Dizziness or loss of balance is the second most common complaint heard in doctor’s surgery. National Institute of Health (USA) statistics indicate that dizziness will occur in 70% of the population at sometimes in their lives. Dizziness or loss of balance either acute of chronic, may limit a person’s everyday living.
Balance disorders fall into two categories. The first is dizziness, vertigo or motion intolerance that may occur in attacks lasting from seconds to several hours. This condition may be worsened or caused by rapid head movements, turning too quickly or walking. The second is persistent sense of unsteadiness or imbalance. Many people believe that loss of balance and unsteadiness are natural result of aging. In fact, fear of falling is the number one health concern of individuals in their later years.
Inner ear is the primary organ responsible for balance and also for hearing. When there is abnormal increase or decrease in the signal being sent to the brain from any of the balance organs, the brain will perceive this as an exaggeration or hallucination of motion. This results is what we commonly experience dizziness or vertigo.

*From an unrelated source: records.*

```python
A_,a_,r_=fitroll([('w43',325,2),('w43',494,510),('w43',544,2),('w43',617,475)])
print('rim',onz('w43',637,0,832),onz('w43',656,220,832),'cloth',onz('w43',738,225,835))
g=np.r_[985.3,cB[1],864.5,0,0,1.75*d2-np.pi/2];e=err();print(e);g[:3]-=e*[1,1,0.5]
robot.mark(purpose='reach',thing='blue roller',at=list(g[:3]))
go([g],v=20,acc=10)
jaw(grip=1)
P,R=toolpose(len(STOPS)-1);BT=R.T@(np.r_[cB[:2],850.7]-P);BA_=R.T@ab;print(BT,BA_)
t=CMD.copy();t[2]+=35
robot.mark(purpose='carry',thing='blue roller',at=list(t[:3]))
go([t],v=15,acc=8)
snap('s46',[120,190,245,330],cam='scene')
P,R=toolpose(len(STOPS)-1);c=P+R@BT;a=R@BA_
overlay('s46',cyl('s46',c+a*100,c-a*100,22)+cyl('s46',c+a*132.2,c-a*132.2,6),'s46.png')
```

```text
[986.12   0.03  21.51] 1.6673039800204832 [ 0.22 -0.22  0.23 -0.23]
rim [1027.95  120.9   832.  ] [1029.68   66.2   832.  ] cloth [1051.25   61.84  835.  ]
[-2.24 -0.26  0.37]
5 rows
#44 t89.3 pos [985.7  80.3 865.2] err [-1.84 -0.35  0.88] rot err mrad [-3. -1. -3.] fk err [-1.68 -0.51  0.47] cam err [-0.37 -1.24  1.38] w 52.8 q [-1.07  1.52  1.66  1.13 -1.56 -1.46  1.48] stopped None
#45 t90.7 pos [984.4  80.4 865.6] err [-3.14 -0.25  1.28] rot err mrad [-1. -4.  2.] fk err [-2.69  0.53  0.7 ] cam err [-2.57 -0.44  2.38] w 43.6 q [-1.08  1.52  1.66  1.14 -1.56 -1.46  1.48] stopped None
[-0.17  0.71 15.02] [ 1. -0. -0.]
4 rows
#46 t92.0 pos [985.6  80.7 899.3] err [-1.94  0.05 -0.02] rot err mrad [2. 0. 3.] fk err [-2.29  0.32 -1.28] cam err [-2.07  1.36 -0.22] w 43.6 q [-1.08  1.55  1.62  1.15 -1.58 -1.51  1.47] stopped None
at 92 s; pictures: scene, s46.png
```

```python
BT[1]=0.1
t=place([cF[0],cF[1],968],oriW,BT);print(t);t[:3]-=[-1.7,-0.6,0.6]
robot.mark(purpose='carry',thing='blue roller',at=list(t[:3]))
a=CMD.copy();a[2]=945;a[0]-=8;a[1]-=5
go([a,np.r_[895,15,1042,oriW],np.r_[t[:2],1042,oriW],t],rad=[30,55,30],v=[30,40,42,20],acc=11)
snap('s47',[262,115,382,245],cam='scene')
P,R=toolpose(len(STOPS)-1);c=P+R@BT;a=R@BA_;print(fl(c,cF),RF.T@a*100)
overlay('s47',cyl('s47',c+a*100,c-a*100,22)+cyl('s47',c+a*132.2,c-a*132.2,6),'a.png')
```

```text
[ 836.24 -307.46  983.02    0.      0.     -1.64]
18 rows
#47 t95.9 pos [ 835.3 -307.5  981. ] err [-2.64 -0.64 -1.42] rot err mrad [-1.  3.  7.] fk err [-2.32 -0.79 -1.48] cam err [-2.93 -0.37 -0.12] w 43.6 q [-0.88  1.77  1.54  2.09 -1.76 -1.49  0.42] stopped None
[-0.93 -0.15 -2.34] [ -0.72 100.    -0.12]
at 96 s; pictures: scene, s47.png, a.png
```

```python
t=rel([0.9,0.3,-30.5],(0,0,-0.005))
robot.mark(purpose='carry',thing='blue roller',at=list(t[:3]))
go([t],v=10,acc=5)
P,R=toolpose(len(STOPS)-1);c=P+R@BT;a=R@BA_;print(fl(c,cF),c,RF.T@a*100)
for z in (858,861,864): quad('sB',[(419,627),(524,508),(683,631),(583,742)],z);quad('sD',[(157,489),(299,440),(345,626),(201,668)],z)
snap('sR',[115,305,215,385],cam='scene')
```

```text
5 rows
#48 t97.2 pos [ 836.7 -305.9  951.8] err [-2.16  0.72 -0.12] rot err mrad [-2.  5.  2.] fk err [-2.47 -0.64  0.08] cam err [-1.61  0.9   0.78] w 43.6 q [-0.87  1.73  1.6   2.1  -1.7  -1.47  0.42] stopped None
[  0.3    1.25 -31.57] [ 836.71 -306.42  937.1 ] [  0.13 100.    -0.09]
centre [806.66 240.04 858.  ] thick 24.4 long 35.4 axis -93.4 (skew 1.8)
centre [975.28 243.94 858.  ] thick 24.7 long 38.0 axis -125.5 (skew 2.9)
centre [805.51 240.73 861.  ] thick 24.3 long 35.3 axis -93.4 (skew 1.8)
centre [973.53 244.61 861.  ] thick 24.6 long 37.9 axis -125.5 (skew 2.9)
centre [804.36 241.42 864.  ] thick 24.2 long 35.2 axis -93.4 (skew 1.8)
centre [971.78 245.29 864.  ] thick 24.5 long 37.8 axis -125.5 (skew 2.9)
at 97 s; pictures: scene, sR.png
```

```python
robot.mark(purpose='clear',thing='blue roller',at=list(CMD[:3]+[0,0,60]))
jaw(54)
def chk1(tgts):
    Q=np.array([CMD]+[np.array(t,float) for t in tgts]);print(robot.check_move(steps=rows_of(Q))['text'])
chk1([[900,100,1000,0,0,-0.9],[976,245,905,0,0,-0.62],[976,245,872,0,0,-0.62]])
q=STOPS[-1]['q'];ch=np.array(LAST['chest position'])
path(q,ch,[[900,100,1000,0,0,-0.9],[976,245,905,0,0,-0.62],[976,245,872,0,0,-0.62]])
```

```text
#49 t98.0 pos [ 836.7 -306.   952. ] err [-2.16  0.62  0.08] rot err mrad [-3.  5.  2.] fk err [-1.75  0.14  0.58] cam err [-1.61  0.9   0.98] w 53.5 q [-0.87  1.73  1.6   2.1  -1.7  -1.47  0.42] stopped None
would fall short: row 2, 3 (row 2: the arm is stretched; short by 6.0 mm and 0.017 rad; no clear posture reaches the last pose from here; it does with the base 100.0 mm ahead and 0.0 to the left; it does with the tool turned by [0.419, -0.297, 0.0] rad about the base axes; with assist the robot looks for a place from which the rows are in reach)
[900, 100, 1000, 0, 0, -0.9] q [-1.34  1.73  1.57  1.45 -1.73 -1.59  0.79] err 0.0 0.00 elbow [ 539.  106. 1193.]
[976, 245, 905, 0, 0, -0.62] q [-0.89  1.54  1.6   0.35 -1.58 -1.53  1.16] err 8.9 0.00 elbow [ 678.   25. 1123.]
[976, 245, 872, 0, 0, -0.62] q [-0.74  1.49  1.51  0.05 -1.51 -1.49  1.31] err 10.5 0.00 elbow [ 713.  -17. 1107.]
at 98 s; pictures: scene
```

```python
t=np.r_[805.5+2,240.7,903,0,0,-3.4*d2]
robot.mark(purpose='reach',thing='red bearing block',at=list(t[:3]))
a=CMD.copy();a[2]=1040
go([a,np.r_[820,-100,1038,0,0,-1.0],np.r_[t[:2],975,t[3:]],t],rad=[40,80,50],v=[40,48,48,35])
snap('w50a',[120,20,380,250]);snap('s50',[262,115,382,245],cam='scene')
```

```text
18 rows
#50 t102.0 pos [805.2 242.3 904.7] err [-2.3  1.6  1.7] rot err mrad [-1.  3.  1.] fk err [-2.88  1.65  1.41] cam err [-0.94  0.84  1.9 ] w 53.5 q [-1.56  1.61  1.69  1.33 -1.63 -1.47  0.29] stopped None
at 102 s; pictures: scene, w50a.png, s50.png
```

Dizziness or imbalance can be caused by infection, disease, head trauma or natural aging process which causes changes in the balance organs in the inner ear. Although symptoms may last for several days, if left improperly diagnosed or treated, it may linger for years.
The good news is that diagnosis and treatment options have become more effective over the past few years. According to Johns Hopkins, 85% of all forms of dizziness and imbalance can be helped once a proper diagnosis is made. There is hope for many who once thought there might be no relief.